Here are my notes on, The End of Reason, By: Ravi Zacharias.
Academic degree after academic degree has not removed the haunting specter of the pointlessness of existence in a random universe.
Albert Camus begins his essay “The Myth of Sisyphus” with these words: “There is only one really serious philosophical question, and that is suicide. Judging whether life is or is not worth living amounts to answering the fundamental question of philosophy.”
…according to those laws of science by which atheists want to measure all things, matter cannot simply “pop into existence” on its own.
Nothing does not produce something – and never has.
In Miracles, C. S. Lewis takes this kind of thinking to task: “Reason might conceivably be found to depend on [another reason] and so on; it would not matter how far this process was carried provided you found Reason coming from Reason at each stage. It is only when you are asked to believe in Reason coming from non-reason that you must cry Halt.”
After years in the academy I have learned a trade secret: If you know enough about a subject, you can confuse anybody by a selective use of the facts.
If life is random, then the inescapable consequence, first and foremost, is that there can be no ultimate meaning and purpose to existence.
The famed twentieth-century British journalist Malcolm Muggeridge once said that all news is old things happening to new people.
The greatest disappointment (and resulting pain) you can feel is when you have just experienced that which you thought would bring you the ultimate in pleasure—and it has let you down. Pleasure without boundaries produces a life without purpose. That is real pain. No death, no tragedy, no atrocity—nothing really matters. Life is sheer hollowness, with no purpose.
Atheists can’t have it both ways. If the murder of innocents is wrong, it is wrong not because science tells us it is wrong but because every life has intrinsic worth—a postulate that atheism simply cannot deduce.
…moral reasoning is not rational apart from God.

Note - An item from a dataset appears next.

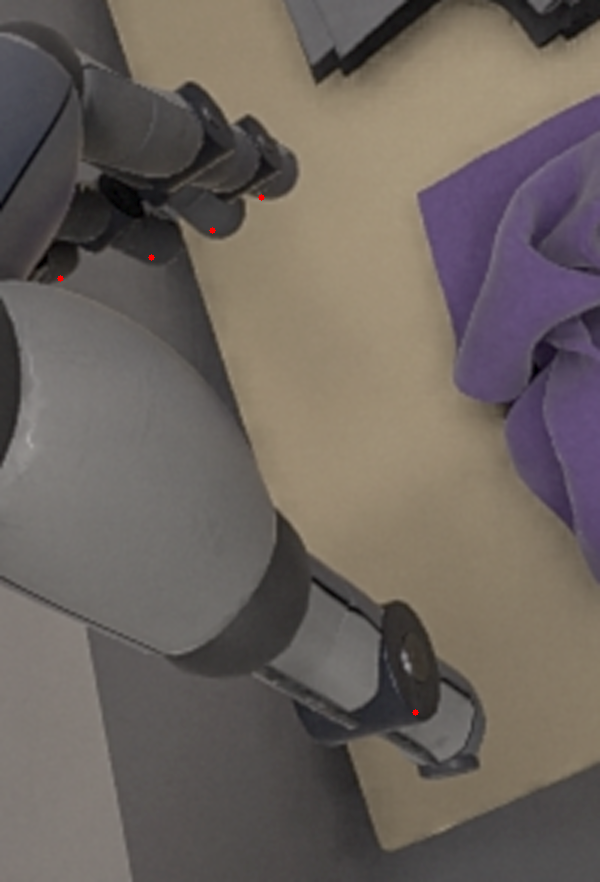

In an earlier debate with Jesuit priest Frederick Copleston, Russell had tried another route to get around objective morality and ended up looking bad. When Copleston asked him how he differentiated between good and bad, Russell answered, “I don’t have any justification any more than I have when I distinguish between blue and yellow…. I can see they are different.” “Well, that is an excellent justification, I agree,” said Copleston. “You distinguish blue and yellow by seeing them, so you distinguish good and bad by what faculty?” “By my feelings,” was Russell’s reply.25 Father Copleston was kind. The next question was staring Russell in the face but wasn’t asked because he already looked so weak in that part of the discussion. The question that should have been asked was, “Mr. Russell, in some cultures they love their neighbors; in other cultures they eat them. Do you have a personal preference, and if so, what is it?”
Popularly stated, I would put it in this way: • When you assert that there is such a thing as evil, you must assume there is such a thing as good. • When you say there is such a thing as good, you must assume there is a moral law by which to distinguish between good and evil. There must be some standard by which to determine what is good and what is evil. • When you assume a moral law, you must posit a moral lawgiver—the source of the moral law. But this moral lawgiver is precisely who atheists are trying to disprove.

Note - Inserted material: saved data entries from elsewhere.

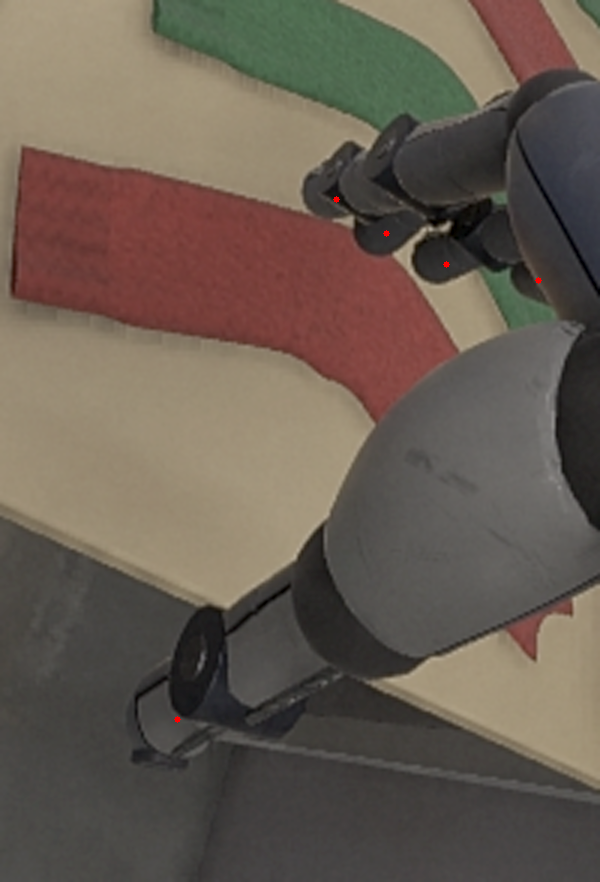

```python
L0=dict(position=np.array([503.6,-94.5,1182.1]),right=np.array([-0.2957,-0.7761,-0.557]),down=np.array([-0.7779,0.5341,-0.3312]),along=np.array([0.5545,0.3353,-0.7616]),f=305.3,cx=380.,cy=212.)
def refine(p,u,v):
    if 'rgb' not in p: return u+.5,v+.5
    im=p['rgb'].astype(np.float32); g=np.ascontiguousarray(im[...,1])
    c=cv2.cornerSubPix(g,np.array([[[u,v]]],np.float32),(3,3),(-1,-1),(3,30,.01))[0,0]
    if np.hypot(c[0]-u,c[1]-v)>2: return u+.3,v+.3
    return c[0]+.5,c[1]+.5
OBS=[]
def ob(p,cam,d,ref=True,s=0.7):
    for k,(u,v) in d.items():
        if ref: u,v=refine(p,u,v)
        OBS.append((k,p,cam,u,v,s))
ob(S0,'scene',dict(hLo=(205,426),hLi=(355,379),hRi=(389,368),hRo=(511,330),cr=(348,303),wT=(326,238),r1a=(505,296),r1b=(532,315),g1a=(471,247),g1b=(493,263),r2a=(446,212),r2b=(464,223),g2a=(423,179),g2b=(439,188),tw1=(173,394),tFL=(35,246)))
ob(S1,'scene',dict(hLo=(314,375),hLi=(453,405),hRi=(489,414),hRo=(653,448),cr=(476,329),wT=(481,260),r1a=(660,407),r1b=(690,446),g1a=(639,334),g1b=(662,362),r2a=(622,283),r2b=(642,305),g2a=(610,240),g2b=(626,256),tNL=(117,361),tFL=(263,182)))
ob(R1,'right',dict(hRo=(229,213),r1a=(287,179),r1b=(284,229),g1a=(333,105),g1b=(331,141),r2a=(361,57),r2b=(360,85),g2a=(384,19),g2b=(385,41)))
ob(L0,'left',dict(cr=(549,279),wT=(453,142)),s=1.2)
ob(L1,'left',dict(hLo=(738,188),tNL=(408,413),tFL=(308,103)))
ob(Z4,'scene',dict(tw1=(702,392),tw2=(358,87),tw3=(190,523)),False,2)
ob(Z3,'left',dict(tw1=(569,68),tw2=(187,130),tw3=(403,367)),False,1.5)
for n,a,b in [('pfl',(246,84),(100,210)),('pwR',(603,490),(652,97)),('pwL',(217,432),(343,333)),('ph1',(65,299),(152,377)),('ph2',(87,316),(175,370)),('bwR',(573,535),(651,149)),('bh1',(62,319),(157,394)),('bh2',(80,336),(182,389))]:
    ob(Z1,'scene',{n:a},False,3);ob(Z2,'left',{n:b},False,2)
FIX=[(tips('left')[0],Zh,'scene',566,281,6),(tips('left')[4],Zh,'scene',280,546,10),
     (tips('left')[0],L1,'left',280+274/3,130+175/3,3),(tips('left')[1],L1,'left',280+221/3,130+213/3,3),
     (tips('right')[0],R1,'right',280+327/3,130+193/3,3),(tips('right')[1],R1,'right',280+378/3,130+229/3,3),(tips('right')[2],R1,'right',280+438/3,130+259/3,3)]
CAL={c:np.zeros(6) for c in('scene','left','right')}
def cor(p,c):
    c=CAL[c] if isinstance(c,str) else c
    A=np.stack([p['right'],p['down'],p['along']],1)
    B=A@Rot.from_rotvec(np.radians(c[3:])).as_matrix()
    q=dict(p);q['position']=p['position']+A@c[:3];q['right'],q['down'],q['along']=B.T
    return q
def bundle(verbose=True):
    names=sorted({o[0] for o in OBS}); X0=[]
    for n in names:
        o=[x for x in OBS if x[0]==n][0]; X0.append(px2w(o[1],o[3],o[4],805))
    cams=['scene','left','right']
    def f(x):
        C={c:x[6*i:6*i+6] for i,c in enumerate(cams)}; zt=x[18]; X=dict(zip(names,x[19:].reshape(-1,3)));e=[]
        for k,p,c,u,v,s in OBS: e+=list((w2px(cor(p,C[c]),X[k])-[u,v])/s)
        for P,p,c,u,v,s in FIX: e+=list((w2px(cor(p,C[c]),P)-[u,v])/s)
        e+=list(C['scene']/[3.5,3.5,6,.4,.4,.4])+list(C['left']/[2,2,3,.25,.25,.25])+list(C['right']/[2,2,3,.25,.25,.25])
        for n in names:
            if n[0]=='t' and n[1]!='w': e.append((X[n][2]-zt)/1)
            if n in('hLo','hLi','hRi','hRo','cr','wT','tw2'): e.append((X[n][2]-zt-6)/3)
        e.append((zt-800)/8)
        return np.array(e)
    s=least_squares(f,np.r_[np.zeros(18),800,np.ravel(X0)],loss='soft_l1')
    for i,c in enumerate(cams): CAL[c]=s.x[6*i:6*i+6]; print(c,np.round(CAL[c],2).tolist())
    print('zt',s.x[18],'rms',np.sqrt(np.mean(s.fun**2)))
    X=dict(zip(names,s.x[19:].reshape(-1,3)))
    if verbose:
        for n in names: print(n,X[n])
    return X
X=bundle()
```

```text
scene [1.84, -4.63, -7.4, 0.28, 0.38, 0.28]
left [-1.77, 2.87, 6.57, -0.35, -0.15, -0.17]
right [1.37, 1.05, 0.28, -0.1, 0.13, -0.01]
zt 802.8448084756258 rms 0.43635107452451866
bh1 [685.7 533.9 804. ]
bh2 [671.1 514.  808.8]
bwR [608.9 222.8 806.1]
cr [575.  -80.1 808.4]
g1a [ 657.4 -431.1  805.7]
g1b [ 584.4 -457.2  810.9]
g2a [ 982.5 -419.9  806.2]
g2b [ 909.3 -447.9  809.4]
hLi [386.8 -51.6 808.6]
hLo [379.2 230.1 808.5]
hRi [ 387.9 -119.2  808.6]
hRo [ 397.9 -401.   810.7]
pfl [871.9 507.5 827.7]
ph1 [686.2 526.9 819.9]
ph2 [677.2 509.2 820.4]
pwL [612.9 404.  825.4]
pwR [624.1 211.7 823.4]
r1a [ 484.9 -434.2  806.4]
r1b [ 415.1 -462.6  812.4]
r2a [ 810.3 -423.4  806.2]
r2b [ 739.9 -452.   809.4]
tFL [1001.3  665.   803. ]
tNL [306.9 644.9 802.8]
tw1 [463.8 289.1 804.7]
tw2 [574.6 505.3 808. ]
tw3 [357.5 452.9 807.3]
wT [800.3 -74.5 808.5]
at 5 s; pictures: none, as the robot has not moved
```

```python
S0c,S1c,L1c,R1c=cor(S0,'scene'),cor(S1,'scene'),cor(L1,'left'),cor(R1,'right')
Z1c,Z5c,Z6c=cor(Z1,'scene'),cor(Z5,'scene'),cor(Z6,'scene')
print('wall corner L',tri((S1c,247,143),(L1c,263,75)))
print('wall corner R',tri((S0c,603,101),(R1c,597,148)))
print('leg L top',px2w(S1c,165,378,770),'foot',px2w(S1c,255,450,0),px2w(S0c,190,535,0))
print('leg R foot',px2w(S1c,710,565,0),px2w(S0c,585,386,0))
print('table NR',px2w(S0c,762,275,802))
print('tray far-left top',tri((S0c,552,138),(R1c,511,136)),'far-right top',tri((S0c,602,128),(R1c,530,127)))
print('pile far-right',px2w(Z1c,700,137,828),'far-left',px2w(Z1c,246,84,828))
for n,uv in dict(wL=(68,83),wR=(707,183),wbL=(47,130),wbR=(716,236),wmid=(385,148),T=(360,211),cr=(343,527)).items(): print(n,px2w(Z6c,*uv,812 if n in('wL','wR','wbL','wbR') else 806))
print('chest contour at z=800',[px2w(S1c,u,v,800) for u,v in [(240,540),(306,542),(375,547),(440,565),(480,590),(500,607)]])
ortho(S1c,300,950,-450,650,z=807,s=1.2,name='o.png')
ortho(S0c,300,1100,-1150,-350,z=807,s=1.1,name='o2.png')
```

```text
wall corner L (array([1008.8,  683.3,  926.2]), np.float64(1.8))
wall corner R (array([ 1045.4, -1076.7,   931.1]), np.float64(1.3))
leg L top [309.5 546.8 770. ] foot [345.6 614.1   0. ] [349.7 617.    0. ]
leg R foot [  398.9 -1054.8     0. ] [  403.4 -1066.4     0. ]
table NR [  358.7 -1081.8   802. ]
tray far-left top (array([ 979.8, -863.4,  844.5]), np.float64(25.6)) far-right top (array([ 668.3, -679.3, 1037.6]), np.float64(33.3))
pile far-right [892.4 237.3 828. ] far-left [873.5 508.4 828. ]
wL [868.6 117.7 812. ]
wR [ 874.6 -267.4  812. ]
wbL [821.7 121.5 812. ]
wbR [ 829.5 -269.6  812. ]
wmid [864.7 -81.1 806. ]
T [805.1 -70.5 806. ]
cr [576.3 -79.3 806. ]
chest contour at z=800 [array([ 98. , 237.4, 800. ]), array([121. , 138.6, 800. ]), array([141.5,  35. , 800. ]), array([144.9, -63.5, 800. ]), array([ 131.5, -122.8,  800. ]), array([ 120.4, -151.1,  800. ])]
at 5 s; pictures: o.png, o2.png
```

-Objective moral values exist only if God exists.
-Objective moral values do exist [a point Harris concedes in his letter].
-Therefore God exists.
But listen, then, to the words of Canadian philosopher Kai Nielsen, who is prolific in his writings in defense of atheism: “Reason doesn’t decide here. The picture I have painted for you is not a pleasant one. Reflection on it depresses me. Pure practical reason, even with good knowledge of the facts, will not take you to morality.”

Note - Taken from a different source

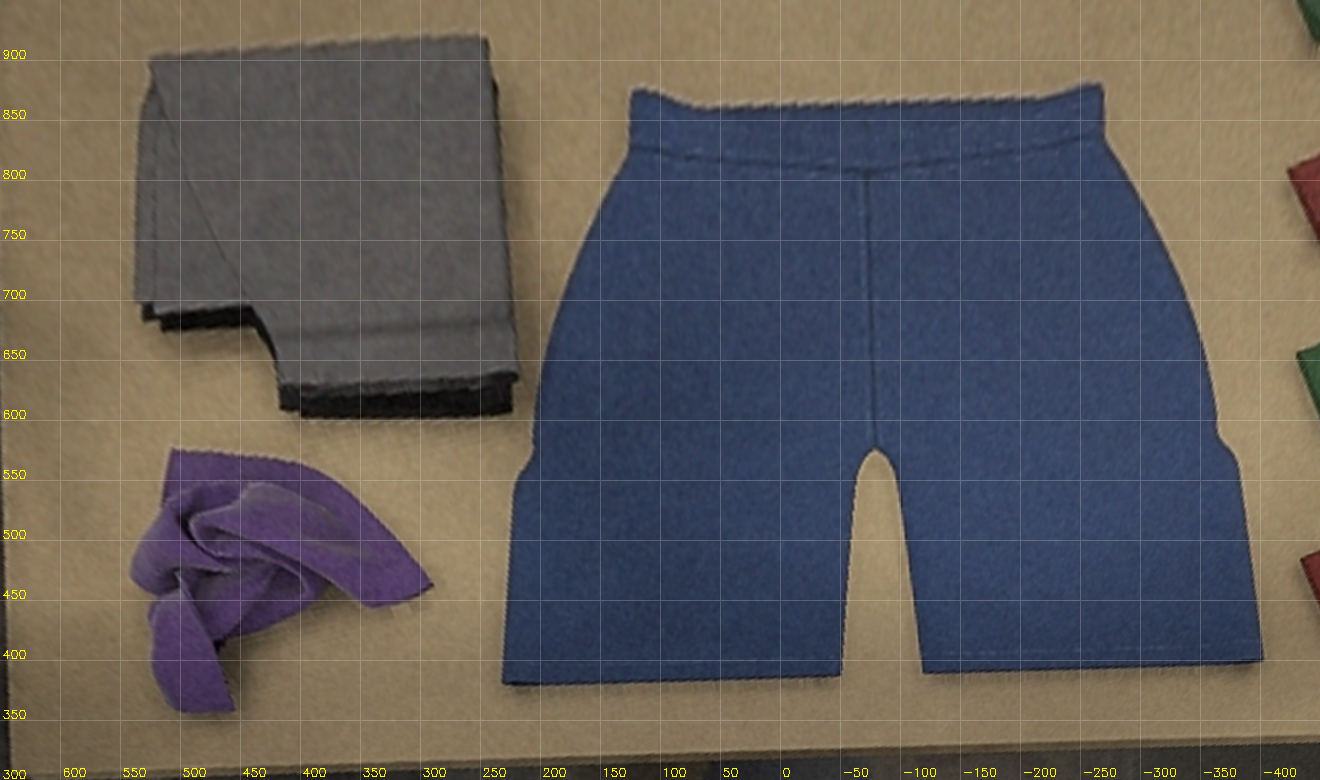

Finally, when she paused for a breath, I said, “All right ma’am, since you brought it up, I’d like to ask you a question. Can you explain something to me? When a plane crashes and some die while others live, a skeptic calls into question God’s moral character, saying that he has chosen some to live and others to die on a whim; yet you say it is your moral right to choose whether the child within you should live or die. Does that not sound odd to you? When God decides who should live or die, he is immoral. When you decide who should live or die, it’s your moral right.”
redeemed->righteous->worship
To the answer “Give to Caesar what is Caesar’s.” The questioners should have responded: “What belongs to God?” Jesus might have said: “Whose portrait and inscription are on you.?”
The only way truth is more powerful than the bomb is if the destruction of one’s life is not the end of that life.